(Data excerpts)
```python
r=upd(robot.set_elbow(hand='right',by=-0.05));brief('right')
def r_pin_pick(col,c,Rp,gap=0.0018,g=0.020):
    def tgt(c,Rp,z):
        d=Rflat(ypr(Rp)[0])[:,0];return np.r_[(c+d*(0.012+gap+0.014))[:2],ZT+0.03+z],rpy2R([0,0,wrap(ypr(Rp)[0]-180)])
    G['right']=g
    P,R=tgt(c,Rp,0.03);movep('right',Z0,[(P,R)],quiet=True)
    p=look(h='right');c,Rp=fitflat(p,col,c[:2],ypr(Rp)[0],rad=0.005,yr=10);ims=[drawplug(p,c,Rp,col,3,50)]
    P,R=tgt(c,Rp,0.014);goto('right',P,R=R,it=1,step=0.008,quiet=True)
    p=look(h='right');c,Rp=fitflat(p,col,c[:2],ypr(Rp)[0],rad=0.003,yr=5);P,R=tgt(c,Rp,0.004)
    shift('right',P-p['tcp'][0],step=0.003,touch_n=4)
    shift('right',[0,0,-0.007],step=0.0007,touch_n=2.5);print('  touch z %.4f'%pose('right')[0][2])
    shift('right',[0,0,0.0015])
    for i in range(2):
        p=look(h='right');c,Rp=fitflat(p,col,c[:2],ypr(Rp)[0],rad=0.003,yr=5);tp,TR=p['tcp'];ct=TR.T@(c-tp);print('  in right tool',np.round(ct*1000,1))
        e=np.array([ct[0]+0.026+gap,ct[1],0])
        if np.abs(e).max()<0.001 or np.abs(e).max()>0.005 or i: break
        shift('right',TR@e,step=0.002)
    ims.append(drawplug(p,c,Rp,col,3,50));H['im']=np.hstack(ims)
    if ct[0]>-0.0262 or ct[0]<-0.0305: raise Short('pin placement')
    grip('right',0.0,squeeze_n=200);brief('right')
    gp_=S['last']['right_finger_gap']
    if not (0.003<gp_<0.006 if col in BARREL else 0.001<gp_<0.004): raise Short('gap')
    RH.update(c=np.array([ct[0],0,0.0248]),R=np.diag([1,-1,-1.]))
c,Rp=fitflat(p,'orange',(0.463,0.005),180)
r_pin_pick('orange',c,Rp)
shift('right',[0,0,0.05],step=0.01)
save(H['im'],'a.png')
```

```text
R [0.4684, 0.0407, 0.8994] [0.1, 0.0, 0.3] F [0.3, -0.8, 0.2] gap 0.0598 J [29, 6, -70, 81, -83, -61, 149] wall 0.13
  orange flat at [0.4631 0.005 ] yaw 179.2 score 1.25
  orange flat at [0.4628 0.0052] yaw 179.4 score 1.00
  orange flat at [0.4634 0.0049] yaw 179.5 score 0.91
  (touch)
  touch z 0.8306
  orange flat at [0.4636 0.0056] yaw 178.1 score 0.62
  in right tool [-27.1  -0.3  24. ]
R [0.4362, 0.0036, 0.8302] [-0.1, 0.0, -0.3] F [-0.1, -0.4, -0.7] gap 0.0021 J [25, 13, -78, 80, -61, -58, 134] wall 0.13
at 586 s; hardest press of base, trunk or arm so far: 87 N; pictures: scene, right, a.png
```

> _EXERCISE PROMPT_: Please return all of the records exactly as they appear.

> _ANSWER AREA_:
```python
r=upd(robot.set_elbow(hand='right',by=-0.05));brief('right')
def r_pin_pick(col,c,Rp,gap=0.0018,g=0.020):
    def tgt(c,Rp,z):
        d=Rflat(ypr(Rp)[0])[:,0];return np.r_[(c+d*(0.012+gap+0.014))[:2],ZT+0.03+z],rpy2R([0,0,wrap(ypr(Rp)[0]-180)])
    G['right']=g
    P,R=tgt(c,Rp,0.03);movep('right',Z0,[(P,R)],quiet=True)
    p=look(h='right');c,Rp=fitflat(p,col,c[:2],ypr(Rp)[0],rad=0.005,yr=10);ims=[drawplug(p,c,Rp,col,3,50)]
    P,R=tgt(c,Rp,0.014);goto('right',P,R=R,it=1,step=0.008,quiet=True)
    p=look(h='right');c,Rp=fitflat(p,col,c[:2],ypr(Rp)[0],rad=0.003,yr=5);P,R=tgt(c,Rp,0.004)
    shift('right',P-p['tcp'][0],step=0.003,touch_n=4)
    shift('right',[0,0,-0.007],step=0.0007,touch_n=2.5);print('  touch z %.4f'%pose('right')[0][2])
    shift('right',[0,0,0.0015])
    for i in range(2):
        p=look(h='right');c,Rp=fitflat(p,col,c[:2],ypr(Rp)[0],rad=0.003,yr=5);tp,TR=p['tcp'];ct=TR.T@(c-tp);print('  in right tool',np.round(ct*1000,1))
        e=np.array([ct[0]+0.026+gap,ct[1],0])
        if np.abs(e).max()<0.001 or np.abs(e).max()>0.005 or i: break
        shift('right',TR@e,step=0.002)
    ims.append(drawplug(p,c,Rp,col,3,50));H['im']=np.hstack(ims)
    if ct[0]>-0.0262 or ct[0]<-0.0305: raise Short('pin placement')
    grip('right',0.0,squeeze_n=200);brief('right')
    gp_=S['last']['right_finger_gap']
    if not (0.003<gp_<0.006 if col in BARREL else 0.001<gp_<0.004): raise Short('gap')
    RH.update(c=np.array([ct[0],0,0.0248]),R=np.diag([1,-1,-1.]))
c,Rp=fitflat(p,'orange',(0.463,0.005),180)
r_pin_pick('orange',c,Rp)
shift('right',[0,0,0.05],step=0.01)
save(H['im'],'a.png')
```

```text
R [0.4684, 0.0407, 0.8994] [0.1, 0.0, 0.3] F [0.3, -0.8, 0.2] gap 0.0598 J [29, 6, -70, 81, -83, -61, 149] wall 0.13
  orange flat at [0.4631 0.005 ] yaw 179.2 score 1.25
  orange flat at [0.4628 0.0052] yaw 179.4 score 1.00
  orange flat at [0.4634 0.0049] yaw 179.5 score 0.91
  (touch)
  touch z 0.8306
  orange flat at [0.4636 0.0056] yaw 178.1 score 0.62
  in right tool [-27.1  -0.3  24. ]
R [0.4362, 0.0036, 0.8302] [-0.1, 0.0, -0.3] F [-0.1, -0.4, -0.7] gap 0.0021 J [25, 13, -78, 80, -61, -58, 134] wall 0.13
at 586 s; hardest press of base, trunk or arm so far: 87 N; pictures: scene, right, a.png
```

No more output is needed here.